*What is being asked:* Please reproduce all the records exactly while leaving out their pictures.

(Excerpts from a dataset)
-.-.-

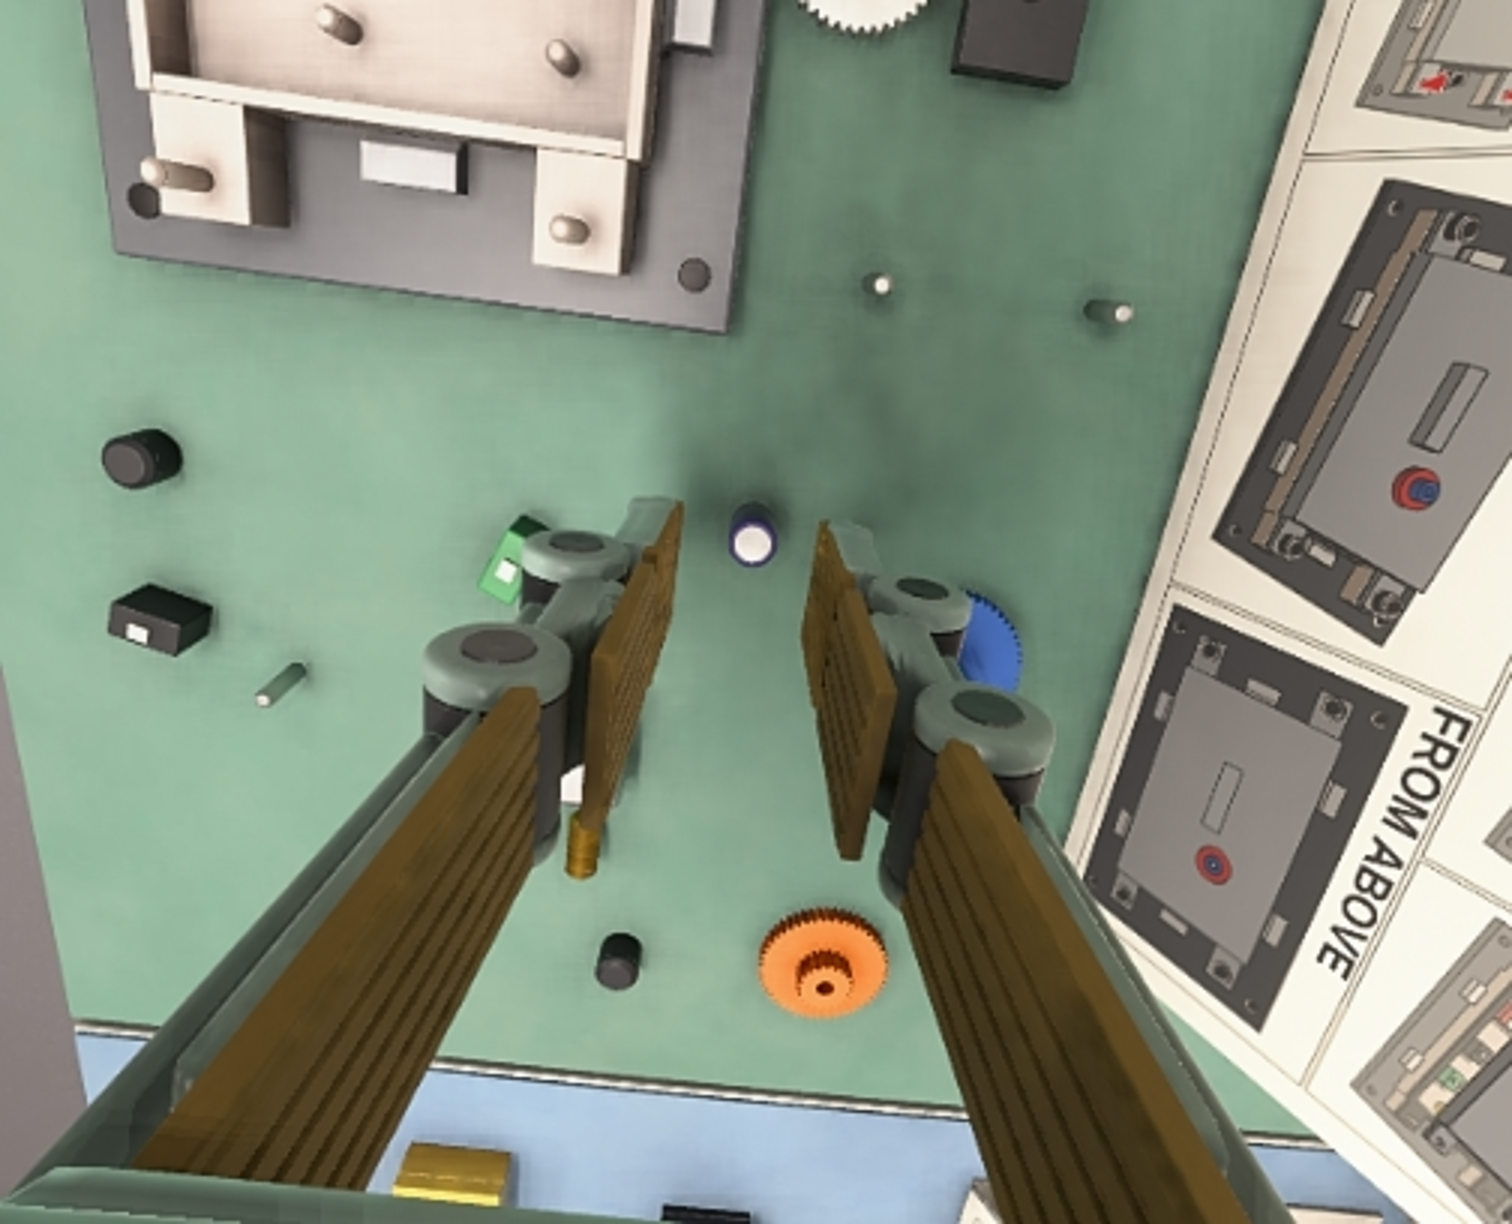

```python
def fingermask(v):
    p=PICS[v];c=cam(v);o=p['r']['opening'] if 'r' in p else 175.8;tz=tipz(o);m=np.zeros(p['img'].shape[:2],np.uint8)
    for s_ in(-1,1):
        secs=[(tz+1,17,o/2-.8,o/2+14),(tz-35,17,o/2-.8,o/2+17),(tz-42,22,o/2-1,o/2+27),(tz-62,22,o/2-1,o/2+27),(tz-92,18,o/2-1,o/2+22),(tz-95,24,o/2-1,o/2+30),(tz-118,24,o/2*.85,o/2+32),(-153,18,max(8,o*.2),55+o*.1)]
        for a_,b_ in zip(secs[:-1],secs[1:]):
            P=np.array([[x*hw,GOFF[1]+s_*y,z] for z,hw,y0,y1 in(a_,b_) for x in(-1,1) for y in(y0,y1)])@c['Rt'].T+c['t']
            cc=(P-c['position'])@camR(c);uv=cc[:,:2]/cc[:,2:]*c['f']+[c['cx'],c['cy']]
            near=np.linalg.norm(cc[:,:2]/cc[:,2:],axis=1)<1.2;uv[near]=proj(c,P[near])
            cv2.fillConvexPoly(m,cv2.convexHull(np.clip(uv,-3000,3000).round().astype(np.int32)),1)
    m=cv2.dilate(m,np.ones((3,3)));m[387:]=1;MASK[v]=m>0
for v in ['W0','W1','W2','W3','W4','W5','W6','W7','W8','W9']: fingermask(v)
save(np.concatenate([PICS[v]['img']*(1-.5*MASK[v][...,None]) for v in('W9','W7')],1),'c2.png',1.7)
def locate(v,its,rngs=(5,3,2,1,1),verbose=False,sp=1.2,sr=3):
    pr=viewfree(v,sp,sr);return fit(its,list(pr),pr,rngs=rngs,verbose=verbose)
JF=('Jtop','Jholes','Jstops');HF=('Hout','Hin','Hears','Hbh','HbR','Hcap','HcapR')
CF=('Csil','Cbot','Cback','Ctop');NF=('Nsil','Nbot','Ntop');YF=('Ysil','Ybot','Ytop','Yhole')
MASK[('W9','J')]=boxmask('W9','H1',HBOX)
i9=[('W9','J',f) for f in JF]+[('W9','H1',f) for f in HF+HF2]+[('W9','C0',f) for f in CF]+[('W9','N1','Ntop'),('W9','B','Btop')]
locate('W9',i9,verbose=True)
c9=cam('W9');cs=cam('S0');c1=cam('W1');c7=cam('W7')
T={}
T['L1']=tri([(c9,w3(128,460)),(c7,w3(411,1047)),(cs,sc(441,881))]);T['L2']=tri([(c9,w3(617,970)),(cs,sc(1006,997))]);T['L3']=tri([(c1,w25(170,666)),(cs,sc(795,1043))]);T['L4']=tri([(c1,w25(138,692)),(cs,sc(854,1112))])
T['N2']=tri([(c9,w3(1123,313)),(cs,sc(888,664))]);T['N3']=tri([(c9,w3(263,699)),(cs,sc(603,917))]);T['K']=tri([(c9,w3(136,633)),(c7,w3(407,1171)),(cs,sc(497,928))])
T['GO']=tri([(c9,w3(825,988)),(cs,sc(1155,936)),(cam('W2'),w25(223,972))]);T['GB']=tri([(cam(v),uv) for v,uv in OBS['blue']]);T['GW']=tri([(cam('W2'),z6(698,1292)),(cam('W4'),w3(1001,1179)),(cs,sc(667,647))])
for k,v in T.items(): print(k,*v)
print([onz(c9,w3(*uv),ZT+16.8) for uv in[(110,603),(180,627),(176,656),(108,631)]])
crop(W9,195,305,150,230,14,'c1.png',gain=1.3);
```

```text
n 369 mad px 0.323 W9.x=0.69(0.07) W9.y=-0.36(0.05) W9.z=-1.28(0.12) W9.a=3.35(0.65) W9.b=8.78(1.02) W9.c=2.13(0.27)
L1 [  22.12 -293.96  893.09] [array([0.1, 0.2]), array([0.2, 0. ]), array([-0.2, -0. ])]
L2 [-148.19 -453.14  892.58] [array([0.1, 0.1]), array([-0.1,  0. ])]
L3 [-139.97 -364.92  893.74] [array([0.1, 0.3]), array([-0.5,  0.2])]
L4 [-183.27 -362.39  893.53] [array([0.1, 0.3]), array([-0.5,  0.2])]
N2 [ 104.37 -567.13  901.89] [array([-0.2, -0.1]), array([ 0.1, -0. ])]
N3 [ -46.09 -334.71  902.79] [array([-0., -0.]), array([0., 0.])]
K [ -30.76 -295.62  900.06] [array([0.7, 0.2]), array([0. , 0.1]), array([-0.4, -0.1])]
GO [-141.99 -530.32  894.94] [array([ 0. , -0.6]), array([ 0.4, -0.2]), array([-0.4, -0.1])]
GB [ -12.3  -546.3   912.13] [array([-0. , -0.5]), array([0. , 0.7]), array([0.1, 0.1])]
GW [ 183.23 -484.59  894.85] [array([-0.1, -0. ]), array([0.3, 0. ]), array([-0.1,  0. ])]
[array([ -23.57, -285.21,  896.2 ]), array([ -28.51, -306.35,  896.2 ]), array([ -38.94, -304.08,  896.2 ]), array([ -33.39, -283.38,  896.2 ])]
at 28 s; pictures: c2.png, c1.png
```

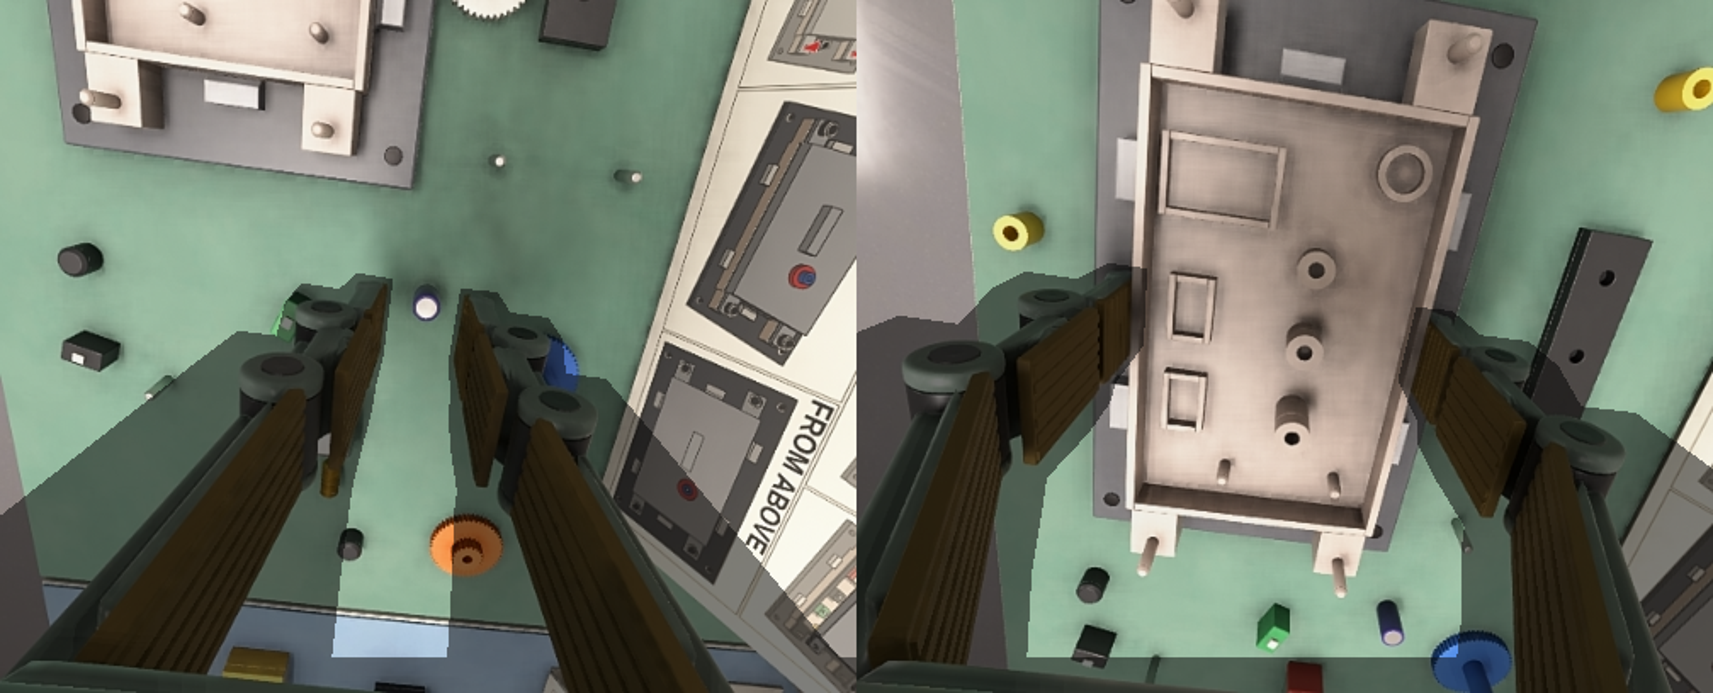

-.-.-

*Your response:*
```python
def fingermask(v):
    p=PICS[v];c=cam(v);o=p['r']['opening'] if 'r' in p else 175.8;tz=tipz(o);m=np.zeros(p['img'].shape[:2],np.uint8)
    for s_ in(-1,1):
        secs=[(tz+1,17,o/2-.8,o/2+14),(tz-35,17,o/2-.8,o/2+17),(tz-42,22,o/2-1,o/2+27),(tz-62,22,o/2-1,o/2+27),(tz-92,18,o/2-1,o/2+22),(tz-95,24,o/2-1,o/2+30),(tz-118,24,o/2*.85,o/2+32),(-153,18,max(8,o*.2),55+o*.1)]
        for a_,b_ in zip(secs[:-1],secs[1:]):
            P=np.array([[x*hw,GOFF[1]+s_*y,z] for z,hw,y0,y1 in(a_,b_) for x in(-1,1) for y in(y0,y1)])@c['Rt'].T+c['t']
            cc=(P-c['position'])@camR(c);uv=cc[:,:2]/cc[:,2:]*c['f']+[c['cx'],c['cy']]
            near=np.linalg.norm(cc[:,:2]/cc[:,2:],axis=1)<1.2;uv[near]=proj(c,P[near])
            cv2.fillConvexPoly(m,cv2.convexHull(np.clip(uv,-3000,3000).round().astype(np.int32)),1)
    m=cv2.dilate(m,np.ones((3,3)));m[387:]=1;MASK[v]=m>0
for v in ['W0','W1','W2','W3','W4','W5','W6','W7','W8','W9']: fingermask(v)
save(np.concatenate([PICS[v]['img']*(1-.5*MASK[v][...,None]) for v in('W9','W7')],1),'c2.png',1.7)
def locate(v,its,rngs=(5,3,2,1,1),verbose=False,sp=1.2,sr=3):
    pr=viewfree(v,sp,sr);return fit(its,list(pr),pr,rngs=rngs,verbose=verbose)
JF=('Jtop','Jholes','Jstops');HF=('Hout','Hin','Hears','Hbh','HbR','Hcap','HcapR')
CF=('Csil','Cbot','Cback','Ctop');NF=('Nsil','Nbot','Ntop');YF=('Ysil','Ybot','Ytop','Yhole')
MASK[('W9','J')]=boxmask('W9','H1',HBOX)
i9=[('W9','J',f) for f in JF]+[('W9','H1',f) for f in HF+HF2]+[('W9','C0',f) for f in CF]+[('W9','N1','Ntop'),('W9','B','Btop')]
locate('W9',i9,verbose=True)
c9=cam('W9');cs=cam('S0');c1=cam('W1');c7=cam('W7')
T={}
T['L1']=tri([(c9,w3(128,460)),(c7,w3(411,1047)),(cs,sc(441,881))]);T['L2']=tri([(c9,w3(617,970)),(cs,sc(1006,997))]);T['L3']=tri([(c1,w25(170,666)),(cs,sc(795,1043))]);T['L4']=tri([(c1,w25(138,692)),(cs,sc(854,1112))])
T['N2']=tri([(c9,w3(1123,313)),(cs,sc(888,664))]);T['N3']=tri([(c9,w3(263,699)),(cs,sc(603,917))]);T['K']=tri([(c9,w3(136,633)),(c7,w3(407,1171)),(cs,sc(497,928))])
T['GO']=tri([(c9,w3(825,988)),(cs,sc(1155,936)),(cam('W2'),w25(223,972))]);T['GB']=tri([(cam(v),uv) for v,uv in OBS['blue']]);T['GW']=tri([(cam('W2'),z6(698,1292)),(cam('W4'),w3(1001,1179)),(cs,sc(667,647))])
for k,v in T.items(): print(k,*v)
print([onz(c9,w3(*uv),ZT+16.8) for uv in[(110,603),(180,627),(176,656),(108,631)]])
crop(W9,195,305,150,230,14,'c1.png',gain=1.3);
```

```text
n 369 mad px 0.323 W9.x=0.69(0.07) W9.y=-0.36(0.05) W9.z=-1.28(0.12) W9.a=3.35(0.65) W9.b=8.78(1.02) W9.c=2.13(0.27)
L1 [  22.12 -293.96  893.09] [array([0.1, 0.2]), array([0.2, 0. ]), array([-0.2, -0. ])]
L2 [-148.19 -453.14  892.58] [array([0.1, 0.1]), array([-0.1,  0. ])]
L3 [-139.97 -364.92  893.74] [array([0.1, 0.3]), array([-0.5,  0.2])]
L4 [-183.27 -362.39  893.53] [array([0.1, 0.3]), array([-0.5,  0.2])]
N2 [ 104.37 -567.13  901.89] [array([-0.2, -0.1]), array([ 0.1, -0. ])]
N3 [ -46.09 -334.71  902.79] [array([-0., -0.]), array([0., 0.])]
K [ -30.76 -295.62  900.06] [array([0.7, 0.2]), array([0. , 0.1]), array([-0.4, -0.1])]
GO [-141.99 -530.32  894.94] [array([ 0. , -0.6]), array([ 0.4, -0.2]), array([-0.4, -0.1])]
GB [ -12.3  -546.3   912.13] [array([-0. , -0.5]), array([0. , 0.7]), array([0.1, 0.1])]
GW [ 183.23 -484.59  894.85] [array([-0.1, -0. ]), array([0.3, 0. ]), array([-0.1,  0. ])]
[array([ -23.57, -285.21,  896.2 ]), array([ -28.51, -306.35,  896.2 ]), array([ -38.94, -304.08,  896.2 ]), array([ -33.39, -283.38,  896.2 ])]
at 28 s; pictures: c2.png, c1.png
```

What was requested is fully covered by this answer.